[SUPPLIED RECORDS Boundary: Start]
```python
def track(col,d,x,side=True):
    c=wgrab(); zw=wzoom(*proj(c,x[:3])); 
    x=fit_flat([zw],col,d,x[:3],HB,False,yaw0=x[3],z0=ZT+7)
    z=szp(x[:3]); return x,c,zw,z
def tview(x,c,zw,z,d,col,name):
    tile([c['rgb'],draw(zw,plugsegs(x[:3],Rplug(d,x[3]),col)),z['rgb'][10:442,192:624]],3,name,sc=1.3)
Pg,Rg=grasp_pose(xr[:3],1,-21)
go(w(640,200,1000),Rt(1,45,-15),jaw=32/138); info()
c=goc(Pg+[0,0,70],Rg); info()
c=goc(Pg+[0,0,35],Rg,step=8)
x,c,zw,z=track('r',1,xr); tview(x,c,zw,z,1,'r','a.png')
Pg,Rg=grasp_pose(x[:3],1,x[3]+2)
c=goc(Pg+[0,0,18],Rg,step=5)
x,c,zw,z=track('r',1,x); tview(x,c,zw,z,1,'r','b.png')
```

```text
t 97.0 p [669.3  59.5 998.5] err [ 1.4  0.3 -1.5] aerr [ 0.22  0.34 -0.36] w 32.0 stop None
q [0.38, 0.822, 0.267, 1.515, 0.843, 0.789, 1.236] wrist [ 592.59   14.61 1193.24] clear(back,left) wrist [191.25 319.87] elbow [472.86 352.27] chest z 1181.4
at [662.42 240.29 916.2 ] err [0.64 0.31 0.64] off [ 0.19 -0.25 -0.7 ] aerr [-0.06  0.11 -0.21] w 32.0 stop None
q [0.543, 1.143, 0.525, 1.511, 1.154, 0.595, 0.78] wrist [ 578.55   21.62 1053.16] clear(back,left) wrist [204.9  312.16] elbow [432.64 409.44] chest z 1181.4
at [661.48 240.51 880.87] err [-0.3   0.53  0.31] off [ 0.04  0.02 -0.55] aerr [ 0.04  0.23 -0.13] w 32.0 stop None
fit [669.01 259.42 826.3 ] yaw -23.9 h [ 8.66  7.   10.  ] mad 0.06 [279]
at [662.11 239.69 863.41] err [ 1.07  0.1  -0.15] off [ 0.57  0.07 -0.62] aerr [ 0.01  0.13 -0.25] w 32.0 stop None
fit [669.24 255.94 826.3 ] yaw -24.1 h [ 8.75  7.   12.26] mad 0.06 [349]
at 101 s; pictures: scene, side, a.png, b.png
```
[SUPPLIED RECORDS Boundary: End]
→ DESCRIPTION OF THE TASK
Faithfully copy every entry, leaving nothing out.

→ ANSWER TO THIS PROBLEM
```python
def track(col,d,x,side=True):
    c=wgrab(); zw=wzoom(*proj(c,x[:3])); 
    x=fit_flat([zw],col,d,x[:3],HB,False,yaw0=x[3],z0=ZT+7)
    z=szp(x[:3]); return x,c,zw,z
def tview(x,c,zw,z,d,col,name):
    tile([c['rgb'],draw(zw,plugsegs(x[:3],Rplug(d,x[3]),col)),z['rgb'][10:442,192:624]],3,name,sc=1.3)
Pg,Rg=grasp_pose(xr[:3],1,-21)
go(w(640,200,1000),Rt(1,45,-15),jaw=32/138); info()
c=goc(Pg+[0,0,70],Rg); info()
c=goc(Pg+[0,0,35],Rg,step=8)
x,c,zw,z=track('r',1,xr); tview(x,c,zw,z,1,'r','a.png')
Pg,Rg=grasp_pose(x[:3],1,x[3]+2)
c=goc(Pg+[0,0,18],Rg,step=5)
x,c,zw,z=track('r',1,x); tview(x,c,zw,z,1,'r','b.png')
```

```text
t 97.0 p [669.3  59.5 998.5] err [ 1.4  0.3 -1.5] aerr [ 0.22  0.34 -0.36] w 32.0 stop None
q [0.38, 0.822, 0.267, 1.515, 0.843, 0.789, 1.236] wrist [ 592.59   14.61 1193.24] clear(back,left) wrist [191.25 319.87] elbow [472.86 352.27] chest z 1181.4
at [662.42 240.29 916.2 ] err [0.64 0.31 0.64] off [ 0.19 -0.25 -0.7 ] aerr [-0.06  0.11 -0.21] w 32.0 stop None
q [0.543, 1.143, 0.525, 1.511, 1.154, 0.595, 0.78] wrist [ 578.55   21.62 1053.16] clear(back,left) wrist [204.9  312.16] elbow [432.64 409.44] chest z 1181.4
at [661.48 240.51 880.87] err [-0.3   0.53  0.31] off [ 0.04  0.02 -0.55] aerr [ 0.04  0.23 -0.13] w 32.0 stop None
fit [669.01 259.42 826.3 ] yaw -23.9 h [ 8.66  7.   10.  ] mad 0.06 [279]
at [662.11 239.69 863.41] err [ 1.07  0.1  -0.15] off [ 0.57  0.07 -0.62] aerr [ 0.01  0.13 -0.25] w 32.0 stop None
fit [669.24 255.94 826.3 ] yaw -24.1 h [ 8.75  7.   12.26] mad 0.06 [349]
at 101 s; pictures: scene, side, a.png, b.png
```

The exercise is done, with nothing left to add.